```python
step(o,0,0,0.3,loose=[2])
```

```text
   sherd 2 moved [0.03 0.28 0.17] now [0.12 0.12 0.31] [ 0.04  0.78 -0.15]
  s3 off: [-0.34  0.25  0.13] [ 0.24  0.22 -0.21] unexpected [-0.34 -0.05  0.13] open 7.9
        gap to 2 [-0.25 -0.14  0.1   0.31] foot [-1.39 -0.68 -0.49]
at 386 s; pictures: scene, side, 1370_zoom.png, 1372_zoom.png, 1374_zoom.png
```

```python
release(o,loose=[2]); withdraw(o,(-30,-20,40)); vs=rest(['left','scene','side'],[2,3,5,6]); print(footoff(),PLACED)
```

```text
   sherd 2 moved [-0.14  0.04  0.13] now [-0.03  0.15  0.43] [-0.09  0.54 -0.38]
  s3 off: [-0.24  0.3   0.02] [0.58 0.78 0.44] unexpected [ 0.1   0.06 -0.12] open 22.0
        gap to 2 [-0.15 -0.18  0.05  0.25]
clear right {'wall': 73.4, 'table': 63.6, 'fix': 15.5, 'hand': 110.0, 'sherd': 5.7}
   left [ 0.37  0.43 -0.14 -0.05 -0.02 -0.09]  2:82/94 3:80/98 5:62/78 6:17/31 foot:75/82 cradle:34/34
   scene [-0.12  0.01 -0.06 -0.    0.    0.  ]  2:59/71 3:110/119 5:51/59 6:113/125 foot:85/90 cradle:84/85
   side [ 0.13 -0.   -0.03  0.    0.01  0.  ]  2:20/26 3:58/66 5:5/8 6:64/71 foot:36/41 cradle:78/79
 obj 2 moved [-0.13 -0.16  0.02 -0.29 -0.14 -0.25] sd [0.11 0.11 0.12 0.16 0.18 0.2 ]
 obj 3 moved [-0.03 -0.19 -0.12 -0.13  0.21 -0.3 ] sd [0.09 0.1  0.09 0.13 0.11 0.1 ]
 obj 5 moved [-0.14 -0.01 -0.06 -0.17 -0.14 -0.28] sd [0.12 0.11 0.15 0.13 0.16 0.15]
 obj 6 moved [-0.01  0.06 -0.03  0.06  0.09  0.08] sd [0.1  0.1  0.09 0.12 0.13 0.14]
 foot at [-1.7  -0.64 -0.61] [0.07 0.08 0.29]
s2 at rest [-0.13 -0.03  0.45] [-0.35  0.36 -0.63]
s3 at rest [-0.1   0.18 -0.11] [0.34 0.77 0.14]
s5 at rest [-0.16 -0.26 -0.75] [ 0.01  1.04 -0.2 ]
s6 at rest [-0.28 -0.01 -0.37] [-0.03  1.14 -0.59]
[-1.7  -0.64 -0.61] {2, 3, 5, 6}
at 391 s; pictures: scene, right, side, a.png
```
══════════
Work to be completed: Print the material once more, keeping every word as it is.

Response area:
```python
step(o,0,0,0.3,loose=[2])
```

```text
   sherd 2 moved [0.03 0.28 0.17] now [0.12 0.12 0.31] [ 0.04  0.78 -0.15]
  s3 off: [-0.34  0.25  0.13] [ 0.24  0.22 -0.21] unexpected [-0.34 -0.05  0.13] open 7.9
        gap to 2 [-0.25 -0.14  0.1   0.31] foot [-1.39 -0.68 -0.49]
at 386 s; pictures: scene, side, 1370_zoom.png, 1372_zoom.png, 1374_zoom.png
```

```python
release(o,loose=[2]); withdraw(o,(-30,-20,40)); vs=rest(['left','scene','side'],[2,3,5,6]); print(footoff(),PLACED)
```

```text
   sherd 2 moved [-0.14  0.04  0.13] now [-0.03  0.15  0.43] [-0.09  0.54 -0.38]
  s3 off: [-0.24  0.3   0.02] [0.58 0.78 0.44] unexpected [ 0.1   0.06 -0.12] open 22.0
        gap to 2 [-0.15 -0.18  0.05  0.25]
clear right {'wall': 73.4, 'table': 63.6, 'fix': 15.5, 'hand': 110.0, 'sherd': 5.7}
   left [ 0.37  0.43 -0.14 -0.05 -0.02 -0.09]  2:82/94 3:80/98 5:62/78 6:17/31 foot:75/82 cradle:34/34
   scene [-0.12  0.01 -0.06 -0.    0.    0.  ]  2:59/71 3:110/119 5:51/59 6:113/125 foot:85/90 cradle:84/85
   side [ 0.13 -0.   -0.03  0.    0.01  0.  ]  2:20/26 3:58/66 5:5/8 6:64/71 foot:36/41 cradle:78/79
 obj 2 moved [-0.13 -0.16  0.02 -0.29 -0.14 -0.25] sd [0.11 0.11 0.12 0.16 0.18 0.2 ]
 obj 3 moved [-0.03 -0.19 -0.12 -0.13  0.21 -0.3 ] sd [0.09 0.1  0.09 0.13 0.11 0.1 ]
 obj 5 moved [-0.14 -0.01 -0.06 -0.17 -0.14 -0.28] sd [0.12 0.11 0.15 0.13 0.16 0.15]
 obj 6 moved [-0.01  0.06 -0.03  0.06  0.09  0.08] sd [0.1  0.1  0.09 0.12 0.13 0.14]
 foot at [-1.7  -0.64 -0.61] [0.07 0.08 0.29]
s2 at rest [-0.13 -0.03  0.45] [-0.35  0.36 -0.63]
s3 at rest [-0.1   0.18 -0.11] [0.34 0.77 0.14]
s5 at rest [-0.16 -0.26 -0.75] [ 0.01  1.04 -0.2 ]
s6 at rest [-0.28 -0.01 -0.37] [-0.03  1.14 -0.59]
[-1.7  -0.64 -0.61] {2, 3, 5, 6}
at 391 s; pictures: scene, right, side, a.png
```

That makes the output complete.